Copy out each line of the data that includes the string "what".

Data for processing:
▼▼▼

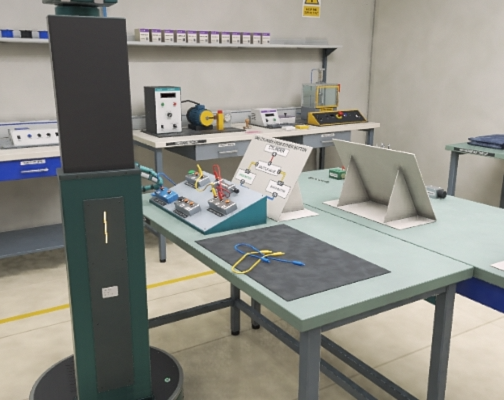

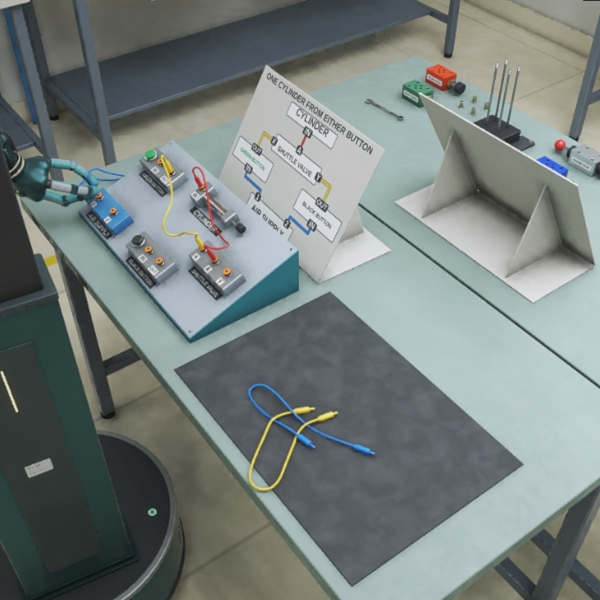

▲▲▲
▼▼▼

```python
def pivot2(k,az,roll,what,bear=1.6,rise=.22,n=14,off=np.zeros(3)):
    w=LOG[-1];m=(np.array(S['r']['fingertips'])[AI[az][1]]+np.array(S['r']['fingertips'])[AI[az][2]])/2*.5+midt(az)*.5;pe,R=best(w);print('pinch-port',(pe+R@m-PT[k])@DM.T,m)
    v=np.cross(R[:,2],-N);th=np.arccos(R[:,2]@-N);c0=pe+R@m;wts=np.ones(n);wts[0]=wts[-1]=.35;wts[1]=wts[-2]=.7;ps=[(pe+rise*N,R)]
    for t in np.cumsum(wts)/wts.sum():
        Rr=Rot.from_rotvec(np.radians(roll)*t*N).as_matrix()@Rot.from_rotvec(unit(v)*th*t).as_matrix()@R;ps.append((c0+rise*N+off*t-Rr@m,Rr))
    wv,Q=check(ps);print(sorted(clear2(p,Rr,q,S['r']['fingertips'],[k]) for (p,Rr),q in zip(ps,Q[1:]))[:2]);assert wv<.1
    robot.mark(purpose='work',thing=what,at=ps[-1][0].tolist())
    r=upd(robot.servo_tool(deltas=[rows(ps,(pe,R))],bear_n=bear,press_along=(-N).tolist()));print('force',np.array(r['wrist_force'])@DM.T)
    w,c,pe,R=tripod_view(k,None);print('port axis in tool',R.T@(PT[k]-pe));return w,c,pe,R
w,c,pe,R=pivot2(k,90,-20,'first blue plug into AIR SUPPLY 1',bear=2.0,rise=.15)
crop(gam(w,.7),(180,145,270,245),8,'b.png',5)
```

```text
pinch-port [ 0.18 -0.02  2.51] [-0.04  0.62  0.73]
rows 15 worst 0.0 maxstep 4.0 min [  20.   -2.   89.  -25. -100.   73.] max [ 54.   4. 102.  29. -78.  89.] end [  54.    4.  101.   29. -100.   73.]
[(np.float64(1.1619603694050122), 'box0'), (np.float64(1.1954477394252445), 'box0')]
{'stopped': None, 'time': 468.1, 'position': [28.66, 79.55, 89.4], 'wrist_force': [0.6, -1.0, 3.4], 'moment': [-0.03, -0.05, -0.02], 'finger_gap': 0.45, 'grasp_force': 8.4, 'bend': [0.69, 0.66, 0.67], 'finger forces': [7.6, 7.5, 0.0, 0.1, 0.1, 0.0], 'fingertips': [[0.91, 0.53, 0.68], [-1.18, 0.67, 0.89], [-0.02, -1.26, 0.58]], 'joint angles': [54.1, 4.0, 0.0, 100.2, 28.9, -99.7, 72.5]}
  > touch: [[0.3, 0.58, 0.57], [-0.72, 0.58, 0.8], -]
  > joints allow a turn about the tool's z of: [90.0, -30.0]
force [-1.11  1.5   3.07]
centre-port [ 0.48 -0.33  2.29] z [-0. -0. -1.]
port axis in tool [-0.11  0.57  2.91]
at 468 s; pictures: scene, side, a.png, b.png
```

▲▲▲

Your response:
def pivot2(k,az,roll,what,bear=1.6,rise=.22,n=14,off=np.zeros(3)):
    robot.mark(purpose='work',thing=what,at=ps[-1][0].tolist())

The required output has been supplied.